Hey folks, I have a use case around PredictLeads job postings where I'm getting stuck. I want to return Job Postings that match my keyword inclusion list and don't match my exclusion list.
why: I use Linkedin Alerts for job opening signals today, but Linkedin is really bad with a) context/num characters it allows b) "NOT" operators. I want to filter out the noise in open job postings, so I can reduce the manual effort here.
Here's pseudocode.
Included Keywords: Marketing, Data, Digital
Excluded Keywords: Crime, Fraud, Security, Sales, Talent
Based on Company Domain and Included Keywords, look up open roles via PredictLeads. A JSON object returns, which could contain 15 job openings matches for a given company.
1 - If any of the Excluded Keywords are found in Job Title[0], ignore the role entirely and move onto Job Title[1]. If there is no match, move onto step 2.
2 - See if the Job Title[0] matches any of the Included Keywords. If not, see if the Job Description[0] matches any of the Included Keywords.
----- 2A If not, ignore the role entirely and move onto Job Title[1]
----- 2B If a match is found, write down the sentences where that keyword was found and continue parsing the description for more tidbits. Add all of this into an object/array.
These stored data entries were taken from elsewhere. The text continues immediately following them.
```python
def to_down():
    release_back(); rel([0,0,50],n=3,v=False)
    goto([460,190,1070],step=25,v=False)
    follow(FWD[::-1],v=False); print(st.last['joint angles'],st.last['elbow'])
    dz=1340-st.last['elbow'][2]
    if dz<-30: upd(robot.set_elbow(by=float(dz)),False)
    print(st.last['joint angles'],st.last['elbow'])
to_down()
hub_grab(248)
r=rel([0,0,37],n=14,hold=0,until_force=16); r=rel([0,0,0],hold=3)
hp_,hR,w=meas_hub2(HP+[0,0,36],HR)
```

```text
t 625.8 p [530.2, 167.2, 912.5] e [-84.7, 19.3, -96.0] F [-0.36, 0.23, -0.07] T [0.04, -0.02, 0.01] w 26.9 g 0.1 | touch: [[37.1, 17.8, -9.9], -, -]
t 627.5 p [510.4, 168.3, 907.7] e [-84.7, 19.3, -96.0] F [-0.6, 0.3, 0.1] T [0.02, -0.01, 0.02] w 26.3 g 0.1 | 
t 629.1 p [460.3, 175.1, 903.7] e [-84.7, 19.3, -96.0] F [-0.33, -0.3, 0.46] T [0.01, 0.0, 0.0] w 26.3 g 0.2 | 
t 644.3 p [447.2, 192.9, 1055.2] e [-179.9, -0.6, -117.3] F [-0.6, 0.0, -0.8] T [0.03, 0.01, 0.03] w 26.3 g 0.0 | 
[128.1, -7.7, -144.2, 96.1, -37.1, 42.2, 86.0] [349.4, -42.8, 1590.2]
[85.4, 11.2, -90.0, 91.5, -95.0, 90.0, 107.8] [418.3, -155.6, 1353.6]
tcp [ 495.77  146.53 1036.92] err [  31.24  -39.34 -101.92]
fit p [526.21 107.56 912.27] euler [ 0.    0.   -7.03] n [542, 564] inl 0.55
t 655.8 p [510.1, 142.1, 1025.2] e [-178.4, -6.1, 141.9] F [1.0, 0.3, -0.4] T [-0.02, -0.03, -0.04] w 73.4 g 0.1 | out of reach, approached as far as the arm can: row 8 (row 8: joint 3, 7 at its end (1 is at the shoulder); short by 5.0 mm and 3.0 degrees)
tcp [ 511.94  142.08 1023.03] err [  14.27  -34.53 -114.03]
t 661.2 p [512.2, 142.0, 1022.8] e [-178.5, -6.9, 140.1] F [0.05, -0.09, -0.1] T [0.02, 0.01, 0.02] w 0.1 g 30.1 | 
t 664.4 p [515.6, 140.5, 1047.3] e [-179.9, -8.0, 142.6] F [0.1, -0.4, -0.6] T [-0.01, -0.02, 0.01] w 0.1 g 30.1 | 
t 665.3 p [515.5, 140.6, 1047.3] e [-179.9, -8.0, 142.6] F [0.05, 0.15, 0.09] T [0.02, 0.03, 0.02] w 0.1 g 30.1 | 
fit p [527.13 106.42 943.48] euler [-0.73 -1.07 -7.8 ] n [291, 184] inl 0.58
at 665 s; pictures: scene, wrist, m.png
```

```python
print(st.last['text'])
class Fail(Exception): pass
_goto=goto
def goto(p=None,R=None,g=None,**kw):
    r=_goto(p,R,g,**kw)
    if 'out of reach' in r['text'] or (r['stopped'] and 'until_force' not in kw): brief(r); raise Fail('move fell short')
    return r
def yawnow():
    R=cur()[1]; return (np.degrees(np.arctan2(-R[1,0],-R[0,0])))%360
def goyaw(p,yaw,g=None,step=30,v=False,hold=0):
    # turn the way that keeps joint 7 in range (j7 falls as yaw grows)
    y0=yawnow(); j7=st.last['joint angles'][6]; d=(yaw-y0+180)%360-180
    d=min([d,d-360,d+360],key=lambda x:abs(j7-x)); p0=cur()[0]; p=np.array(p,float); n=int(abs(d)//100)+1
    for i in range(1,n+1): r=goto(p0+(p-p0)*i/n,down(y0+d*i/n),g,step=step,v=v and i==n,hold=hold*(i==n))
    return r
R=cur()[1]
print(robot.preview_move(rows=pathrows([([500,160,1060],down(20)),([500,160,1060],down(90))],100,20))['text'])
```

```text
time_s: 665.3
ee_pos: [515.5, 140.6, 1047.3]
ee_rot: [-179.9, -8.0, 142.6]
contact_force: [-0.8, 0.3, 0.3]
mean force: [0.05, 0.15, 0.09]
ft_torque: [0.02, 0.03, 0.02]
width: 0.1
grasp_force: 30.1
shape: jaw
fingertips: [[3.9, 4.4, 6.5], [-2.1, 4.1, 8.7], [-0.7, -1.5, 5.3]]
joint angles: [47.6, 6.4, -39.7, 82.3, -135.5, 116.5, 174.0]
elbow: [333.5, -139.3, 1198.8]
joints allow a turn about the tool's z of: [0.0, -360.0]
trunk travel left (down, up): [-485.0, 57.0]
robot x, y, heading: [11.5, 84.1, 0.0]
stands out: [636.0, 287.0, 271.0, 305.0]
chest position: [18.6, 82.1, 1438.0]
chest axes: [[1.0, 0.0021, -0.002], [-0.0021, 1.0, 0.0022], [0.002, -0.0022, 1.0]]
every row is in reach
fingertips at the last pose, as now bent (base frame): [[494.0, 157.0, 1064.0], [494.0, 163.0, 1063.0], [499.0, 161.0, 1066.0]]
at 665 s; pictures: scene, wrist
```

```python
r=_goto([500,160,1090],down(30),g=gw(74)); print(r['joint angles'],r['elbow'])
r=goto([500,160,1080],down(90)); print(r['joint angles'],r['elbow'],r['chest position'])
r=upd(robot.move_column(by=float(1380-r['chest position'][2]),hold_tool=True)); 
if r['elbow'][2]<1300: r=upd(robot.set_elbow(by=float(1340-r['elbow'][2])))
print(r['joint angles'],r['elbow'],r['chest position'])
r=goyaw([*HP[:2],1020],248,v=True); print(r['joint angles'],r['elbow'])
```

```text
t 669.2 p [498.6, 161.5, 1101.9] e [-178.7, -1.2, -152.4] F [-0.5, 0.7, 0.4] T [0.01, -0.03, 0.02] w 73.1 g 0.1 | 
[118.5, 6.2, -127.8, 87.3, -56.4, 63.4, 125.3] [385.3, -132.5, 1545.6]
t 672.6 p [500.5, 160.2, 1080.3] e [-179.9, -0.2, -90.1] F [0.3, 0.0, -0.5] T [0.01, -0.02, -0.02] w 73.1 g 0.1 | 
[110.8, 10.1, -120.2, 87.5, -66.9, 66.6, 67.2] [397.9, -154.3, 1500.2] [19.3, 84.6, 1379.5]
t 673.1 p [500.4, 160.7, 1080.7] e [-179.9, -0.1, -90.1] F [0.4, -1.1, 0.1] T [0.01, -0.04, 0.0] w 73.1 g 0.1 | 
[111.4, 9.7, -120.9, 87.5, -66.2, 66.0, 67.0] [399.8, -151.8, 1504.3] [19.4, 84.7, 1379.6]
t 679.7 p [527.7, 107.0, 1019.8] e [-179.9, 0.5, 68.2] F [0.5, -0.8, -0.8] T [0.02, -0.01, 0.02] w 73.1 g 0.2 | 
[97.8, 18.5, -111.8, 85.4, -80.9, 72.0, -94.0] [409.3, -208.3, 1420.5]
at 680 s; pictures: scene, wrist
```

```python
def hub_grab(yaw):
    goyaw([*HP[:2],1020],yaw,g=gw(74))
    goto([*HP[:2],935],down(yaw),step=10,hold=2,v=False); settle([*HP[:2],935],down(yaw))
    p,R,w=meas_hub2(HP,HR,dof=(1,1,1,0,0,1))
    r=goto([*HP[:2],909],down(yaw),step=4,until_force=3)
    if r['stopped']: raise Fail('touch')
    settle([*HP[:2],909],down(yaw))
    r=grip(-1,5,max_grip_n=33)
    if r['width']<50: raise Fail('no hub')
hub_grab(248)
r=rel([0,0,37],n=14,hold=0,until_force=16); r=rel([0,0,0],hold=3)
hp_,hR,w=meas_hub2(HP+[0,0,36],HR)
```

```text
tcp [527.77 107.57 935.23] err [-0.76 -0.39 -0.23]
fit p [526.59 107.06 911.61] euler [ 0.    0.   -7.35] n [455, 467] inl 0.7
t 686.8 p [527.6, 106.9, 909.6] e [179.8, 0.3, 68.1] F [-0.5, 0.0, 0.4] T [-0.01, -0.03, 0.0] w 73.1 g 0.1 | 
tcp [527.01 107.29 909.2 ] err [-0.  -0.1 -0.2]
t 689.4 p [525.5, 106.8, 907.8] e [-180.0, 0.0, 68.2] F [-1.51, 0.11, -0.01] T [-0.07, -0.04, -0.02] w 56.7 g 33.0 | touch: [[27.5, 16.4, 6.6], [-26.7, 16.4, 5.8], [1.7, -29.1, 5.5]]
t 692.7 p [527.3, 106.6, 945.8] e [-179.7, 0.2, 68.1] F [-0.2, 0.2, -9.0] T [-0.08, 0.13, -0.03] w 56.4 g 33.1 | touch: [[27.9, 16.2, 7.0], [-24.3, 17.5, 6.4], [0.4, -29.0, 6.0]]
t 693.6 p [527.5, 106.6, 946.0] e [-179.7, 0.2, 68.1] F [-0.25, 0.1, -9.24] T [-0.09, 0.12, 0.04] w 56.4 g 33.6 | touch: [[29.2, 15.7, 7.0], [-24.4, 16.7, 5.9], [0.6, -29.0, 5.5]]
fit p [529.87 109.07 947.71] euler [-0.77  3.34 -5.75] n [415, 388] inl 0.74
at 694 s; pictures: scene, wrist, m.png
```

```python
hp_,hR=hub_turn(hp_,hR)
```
3. Do this again for all x results in that company's open job postings
4. Once I have an object with a slimmed down Job Title > Relevant Sentences, I can begin to build out some subject lines/first lines that might be relevant
Problems I'm experiencing:
I can't use the AI integration, since the job posting description itself is far too many characters for Clay's integration to handle (on free plan). I tried using the AI Formula Generator and got closer, but still not there. (maybe I parse this description into 3-4 separate fields and run the AI on all of them independently?)
I'm having trouble with Clay being able to handle nested JSON objects - it feels easy to de-construct an object but I'm not sure if I can construct an object.